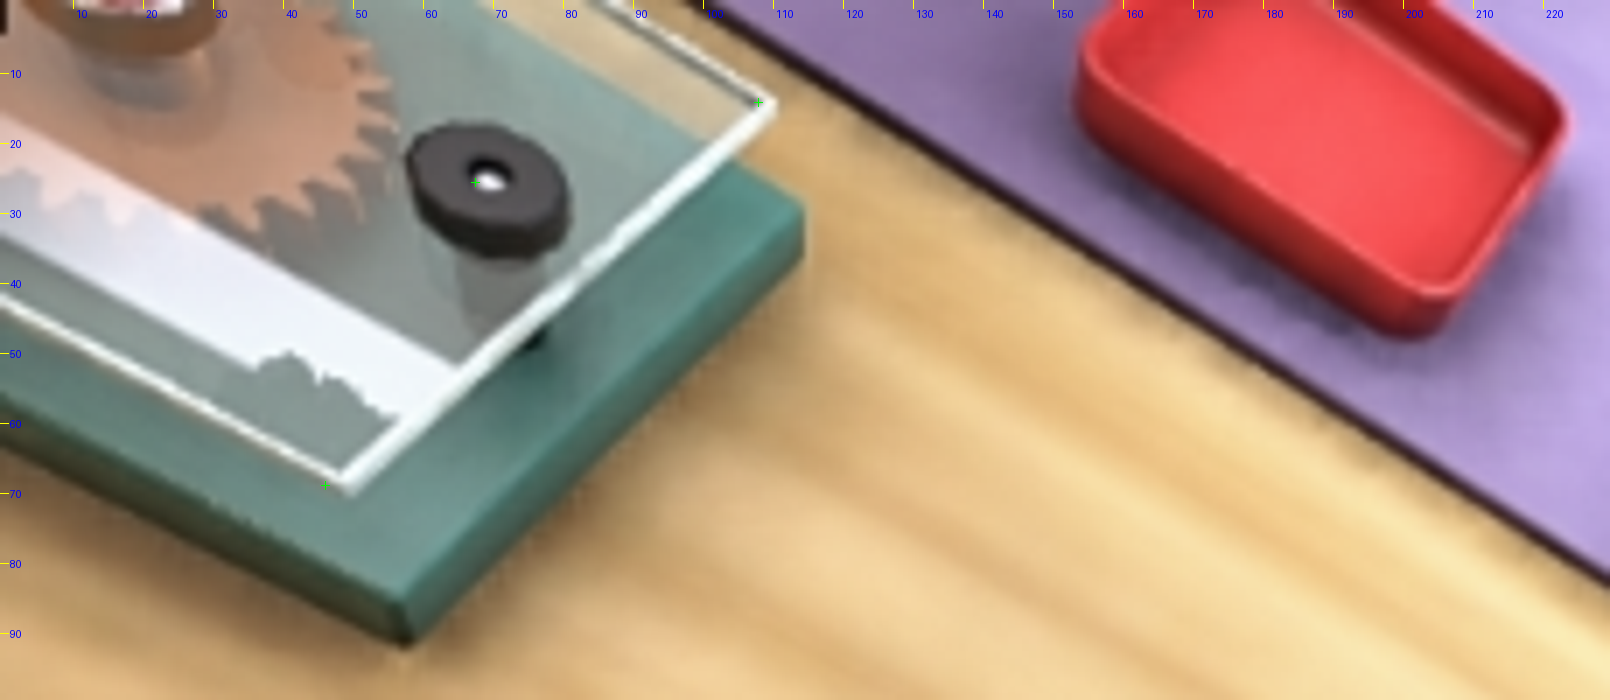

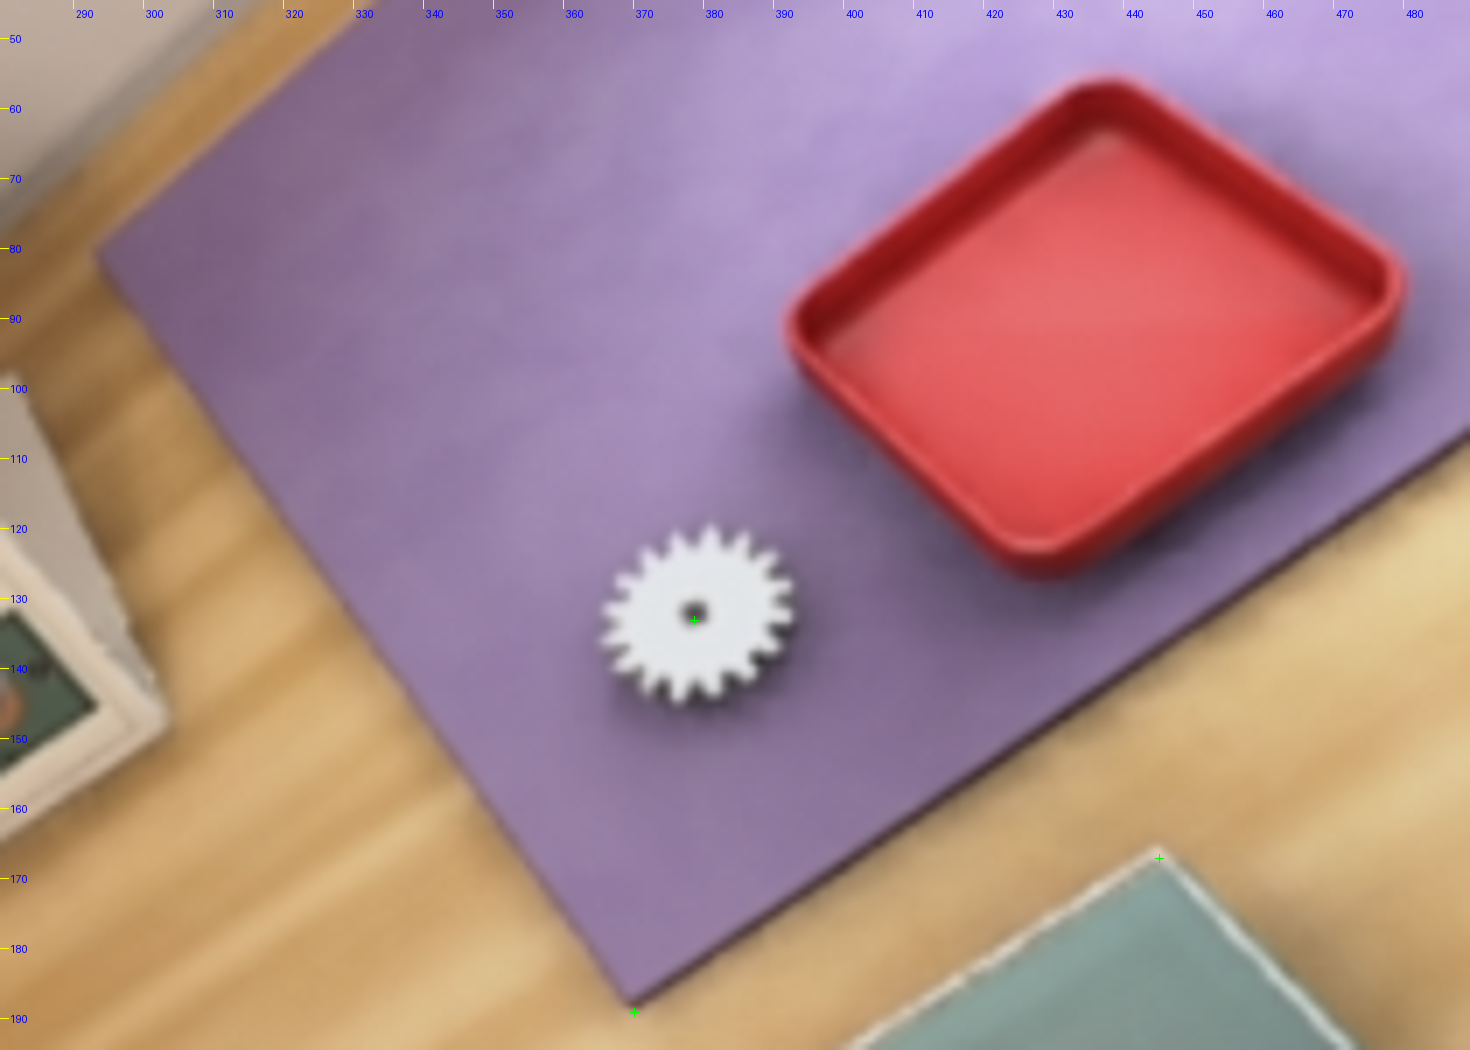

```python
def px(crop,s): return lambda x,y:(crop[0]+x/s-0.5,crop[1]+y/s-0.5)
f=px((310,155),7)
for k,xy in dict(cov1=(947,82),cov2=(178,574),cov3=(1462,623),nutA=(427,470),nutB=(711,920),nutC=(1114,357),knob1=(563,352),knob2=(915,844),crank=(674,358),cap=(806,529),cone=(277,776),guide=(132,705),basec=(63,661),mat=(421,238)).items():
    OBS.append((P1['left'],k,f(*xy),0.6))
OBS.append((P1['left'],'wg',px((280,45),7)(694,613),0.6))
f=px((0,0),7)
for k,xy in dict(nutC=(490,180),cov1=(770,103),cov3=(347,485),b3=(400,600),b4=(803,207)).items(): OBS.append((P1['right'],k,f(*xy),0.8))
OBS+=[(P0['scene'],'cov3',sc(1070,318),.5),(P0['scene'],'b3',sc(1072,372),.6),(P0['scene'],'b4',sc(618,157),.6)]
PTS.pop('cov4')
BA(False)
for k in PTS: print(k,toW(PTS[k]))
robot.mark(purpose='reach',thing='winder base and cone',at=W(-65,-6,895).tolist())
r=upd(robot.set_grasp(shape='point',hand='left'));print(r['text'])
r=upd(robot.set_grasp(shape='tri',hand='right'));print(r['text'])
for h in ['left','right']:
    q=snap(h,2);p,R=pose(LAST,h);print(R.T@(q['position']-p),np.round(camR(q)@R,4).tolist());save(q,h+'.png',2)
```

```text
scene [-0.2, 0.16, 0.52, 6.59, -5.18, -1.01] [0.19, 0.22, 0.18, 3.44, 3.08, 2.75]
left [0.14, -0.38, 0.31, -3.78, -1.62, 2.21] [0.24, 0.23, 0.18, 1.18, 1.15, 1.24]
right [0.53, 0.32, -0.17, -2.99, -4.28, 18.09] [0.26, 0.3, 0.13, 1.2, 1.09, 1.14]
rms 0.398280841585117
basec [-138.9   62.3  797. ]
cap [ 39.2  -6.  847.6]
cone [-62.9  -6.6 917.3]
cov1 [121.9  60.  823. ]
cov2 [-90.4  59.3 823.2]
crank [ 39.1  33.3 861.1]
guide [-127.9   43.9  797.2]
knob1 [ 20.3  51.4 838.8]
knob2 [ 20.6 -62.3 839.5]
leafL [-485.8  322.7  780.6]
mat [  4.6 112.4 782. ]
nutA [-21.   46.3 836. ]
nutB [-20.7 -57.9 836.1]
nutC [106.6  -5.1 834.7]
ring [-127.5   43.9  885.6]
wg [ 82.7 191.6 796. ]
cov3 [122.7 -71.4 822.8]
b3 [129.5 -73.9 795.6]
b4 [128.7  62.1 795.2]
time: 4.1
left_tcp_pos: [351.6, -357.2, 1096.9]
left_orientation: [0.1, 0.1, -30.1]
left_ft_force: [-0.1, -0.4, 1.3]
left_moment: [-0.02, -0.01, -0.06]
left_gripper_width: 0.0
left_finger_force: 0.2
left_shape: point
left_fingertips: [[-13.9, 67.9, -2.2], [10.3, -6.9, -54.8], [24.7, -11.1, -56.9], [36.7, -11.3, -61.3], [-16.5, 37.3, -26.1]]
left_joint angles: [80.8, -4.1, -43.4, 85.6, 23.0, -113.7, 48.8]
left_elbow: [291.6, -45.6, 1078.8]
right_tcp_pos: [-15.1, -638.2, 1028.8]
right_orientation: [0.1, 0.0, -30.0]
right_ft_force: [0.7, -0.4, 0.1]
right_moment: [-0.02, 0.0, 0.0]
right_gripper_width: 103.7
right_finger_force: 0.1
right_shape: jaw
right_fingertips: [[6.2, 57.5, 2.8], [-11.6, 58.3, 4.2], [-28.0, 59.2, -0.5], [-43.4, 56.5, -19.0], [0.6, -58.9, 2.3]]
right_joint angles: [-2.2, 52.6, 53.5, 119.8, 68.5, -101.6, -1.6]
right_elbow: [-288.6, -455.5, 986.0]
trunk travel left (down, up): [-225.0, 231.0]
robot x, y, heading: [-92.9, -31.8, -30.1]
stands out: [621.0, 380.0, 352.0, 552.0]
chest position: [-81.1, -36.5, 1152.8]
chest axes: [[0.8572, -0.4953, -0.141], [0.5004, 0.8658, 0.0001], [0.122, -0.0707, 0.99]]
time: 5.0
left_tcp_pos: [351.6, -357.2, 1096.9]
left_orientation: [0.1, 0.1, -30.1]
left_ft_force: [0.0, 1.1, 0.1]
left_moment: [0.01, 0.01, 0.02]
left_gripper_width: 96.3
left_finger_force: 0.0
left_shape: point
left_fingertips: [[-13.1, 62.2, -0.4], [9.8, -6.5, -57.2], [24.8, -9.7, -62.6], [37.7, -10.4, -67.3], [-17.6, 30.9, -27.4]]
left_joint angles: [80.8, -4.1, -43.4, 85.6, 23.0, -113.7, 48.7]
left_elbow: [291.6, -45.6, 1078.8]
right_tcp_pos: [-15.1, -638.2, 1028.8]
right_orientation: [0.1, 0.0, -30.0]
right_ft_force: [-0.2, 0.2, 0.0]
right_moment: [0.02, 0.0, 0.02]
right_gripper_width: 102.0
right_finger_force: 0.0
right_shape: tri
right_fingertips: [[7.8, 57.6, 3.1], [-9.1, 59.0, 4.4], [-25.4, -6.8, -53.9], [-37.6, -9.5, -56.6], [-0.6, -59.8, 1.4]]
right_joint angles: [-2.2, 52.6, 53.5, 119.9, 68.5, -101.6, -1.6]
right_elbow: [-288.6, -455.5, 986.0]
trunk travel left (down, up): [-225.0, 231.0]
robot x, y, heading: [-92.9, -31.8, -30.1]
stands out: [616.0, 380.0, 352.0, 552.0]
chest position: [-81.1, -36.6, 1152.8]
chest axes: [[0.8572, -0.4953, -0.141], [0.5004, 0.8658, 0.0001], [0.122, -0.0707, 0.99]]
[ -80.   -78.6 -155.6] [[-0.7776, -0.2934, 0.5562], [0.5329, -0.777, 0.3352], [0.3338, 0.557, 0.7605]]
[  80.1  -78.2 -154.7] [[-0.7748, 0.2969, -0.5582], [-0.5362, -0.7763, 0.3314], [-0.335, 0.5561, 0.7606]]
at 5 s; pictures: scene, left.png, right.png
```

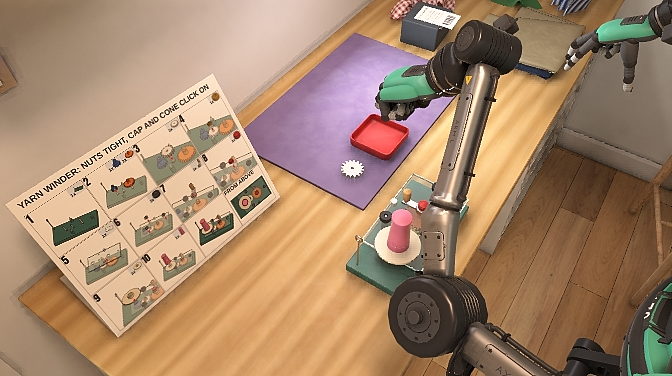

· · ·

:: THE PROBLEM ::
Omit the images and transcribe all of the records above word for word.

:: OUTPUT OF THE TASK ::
```python
def px(crop,s): return lambda x,y:(crop[0]+x/s-0.5,crop[1]+y/s-0.5)
f=px((310,155),7)
for k,xy in dict(cov1=(947,82),cov2=(178,574),cov3=(1462,623),nutA=(427,470),nutB=(711,920),nutC=(1114,357),knob1=(563,352),knob2=(915,844),crank=(674,358),cap=(806,529),cone=(277,776),guide=(132,705),basec=(63,661),mat=(421,238)).items():
    OBS.append((P1['left'],k,f(*xy),0.6))
OBS.append((P1['left'],'wg',px((280,45),7)(694,613),0.6))
f=px((0,0),7)
for k,xy in dict(nutC=(490,180),cov1=(770,103),cov3=(347,485),b3=(400,600),b4=(803,207)).items(): OBS.append((P1['right'],k,f(*xy),0.8))
OBS+=[(P0['scene'],'cov3',sc(1070,318),.5),(P0['scene'],'b3',sc(1072,372),.6),(P0['scene'],'b4',sc(618,157),.6)]
PTS.pop('cov4')
BA(False)
for k in PTS: print(k,toW(PTS[k]))
robot.mark(purpose='reach',thing='winder base and cone',at=W(-65,-6,895).tolist())
r=upd(robot.set_grasp(shape='point',hand='left'));print(r['text'])
r=upd(robot.set_grasp(shape='tri',hand='right'));print(r['text'])
for h in ['left','right']:
    q=snap(h,2);p,R=pose(LAST,h);print(R.T@(q['position']-p),np.round(camR(q)@R,4).tolist());save(q,h+'.png',2)
```

```text
scene [-0.2, 0.16, 0.52, 6.59, -5.18, -1.01] [0.19, 0.22, 0.18, 3.44, 3.08, 2.75]
left [0.14, -0.38, 0.31, -3.78, -1.62, 2.21] [0.24, 0.23, 0.18, 1.18, 1.15, 1.24]
right [0.53, 0.32, -0.17, -2.99, -4.28, 18.09] [0.26, 0.3, 0.13, 1.2, 1.09, 1.14]
rms 0.398280841585117
basec [-138.9   62.3  797. ]
cap [ 39.2  -6.  847.6]
cone [-62.9  -6.6 917.3]
cov1 [121.9  60.  823. ]
cov2 [-90.4  59.3 823.2]
crank [ 39.1  33.3 861.1]
guide [-127.9   43.9  797.2]
knob1 [ 20.3  51.4 838.8]
knob2 [ 20.6 -62.3 839.5]
leafL [-485.8  322.7  780.6]
mat [  4.6 112.4 782. ]
nutA [-21.   46.3 836. ]
nutB [-20.7 -57.9 836.1]
nutC [106.6  -5.1 834.7]
ring [-127.5   43.9  885.6]
wg [ 82.7 191.6 796. ]
cov3 [122.7 -71.4 822.8]
b3 [129.5 -73.9 795.6]
b4 [128.7  62.1 795.2]
time: 4.1
left_tcp_pos: [351.6, -357.2, 1096.9]
left_orientation: [0.1, 0.1, -30.1]
left_ft_force: [-0.1, -0.4, 1.3]
left_moment: [-0.02, -0.01, -0.06]
left_gripper_width: 0.0
left_finger_force: 0.2
left_shape: point
left_fingertips: [[-13.9, 67.9, -2.2], [10.3, -6.9, -54.8], [24.7, -11.1, -56.9], [36.7, -11.3, -61.3], [-16.5, 37.3, -26.1]]
left_joint angles: [80.8, -4.1, -43.4, 85.6, 23.0, -113.7, 48.8]
left_elbow: [291.6, -45.6, 1078.8]
right_tcp_pos: [-15.1, -638.2, 1028.8]
right_orientation: [0.1, 0.0, -30.0]
right_ft_force: [0.7, -0.4, 0.1]
right_moment: [-0.02, 0.0, 0.0]
right_gripper_width: 103.7
right_finger_force: 0.1
right_shape: jaw
right_fingertips: [[6.2, 57.5, 2.8], [-11.6, 58.3, 4.2], [-28.0, 59.2, -0.5], [-43.4, 56.5, -19.0], [0.6, -58.9, 2.3]]
right_joint angles: [-2.2, 52.6, 53.5, 119.8, 68.5, -101.6, -1.6]
right_elbow: [-288.6, -455.5, 986.0]
trunk travel left (down, up): [-225.0, 231.0]
robot x, y, heading: [-92.9, -31.8, -30.1]
stands out: [621.0, 380.0, 352.0, 552.0]
chest position: [-81.1, -36.5, 1152.8]
chest axes: [[0.8572, -0.4953, -0.141], [0.5004, 0.8658, 0.0001], [0.122, -0.0707, 0.99]]
time: 5.0
left_tcp_pos: [351.6, -357.2, 1096.9]
left_orientation: [0.1, 0.1, -30.1]
left_ft_force: [0.0, 1.1, 0.1]
left_moment: [0.01, 0.01, 0.02]
left_gripper_width: 96.3
left_finger_force: 0.0
left_shape: point
left_fingertips: [[-13.1, 62.2, -0.4], [9.8, -6.5, -57.2], [24.8, -9.7, -62.6], [37.7, -10.4, -67.3], [-17.6, 30.9, -27.4]]
left_joint angles: [80.8, -4.1, -43.4, 85.6, 23.0, -113.7, 48.7]
left_elbow: [291.6, -45.6, 1078.8]
right_tcp_pos: [-15.1, -638.2, 1028.8]
right_orientation: [0.1, 0.0, -30.0]
right_ft_force: [-0.2, 0.2, 0.0]
right_moment: [0.02, 0.0, 0.02]
right_gripper_width: 102.0
right_finger_force: 0.0
right_shape: tri
right_fingertips: [[7.8, 57.6, 3.1], [-9.1, 59.0, 4.4], [-25.4, -6.8, -53.9], [-37.6, -9.5, -56.6], [-0.6, -59.8, 1.4]]
right_joint angles: [-2.2, 52.6, 53.5, 119.9, 68.5, -101.6, -1.6]
right_elbow: [-288.6, -455.5, 986.0]
trunk travel left (down, up): [-225.0, 231.0]
robot x, y, heading: [-92.9, -31.8, -30.1]
stands out: [616.0, 380.0, 352.0, 552.0]
chest position: [-81.1, -36.6, 1152.8]
chest axes: [[0.8572, -0.4953, -0.141], [0.5004, 0.8658, 0.0001], [0.122, -0.0707, 0.99]]
[ -80.   -78.6 -155.6] [[-0.7776, -0.2934, 0.5562], [0.5329, -0.777, 0.3352], [0.3338, 0.557, 0.7605]]
[  80.1  -78.2 -154.7] [[-0.7748, 0.2969, -0.5582], [-0.5362, -0.7763, 0.3314], [-0.335, 0.5561, 0.7606]]
at 5 s; pictures: scene, left.png, right.png
```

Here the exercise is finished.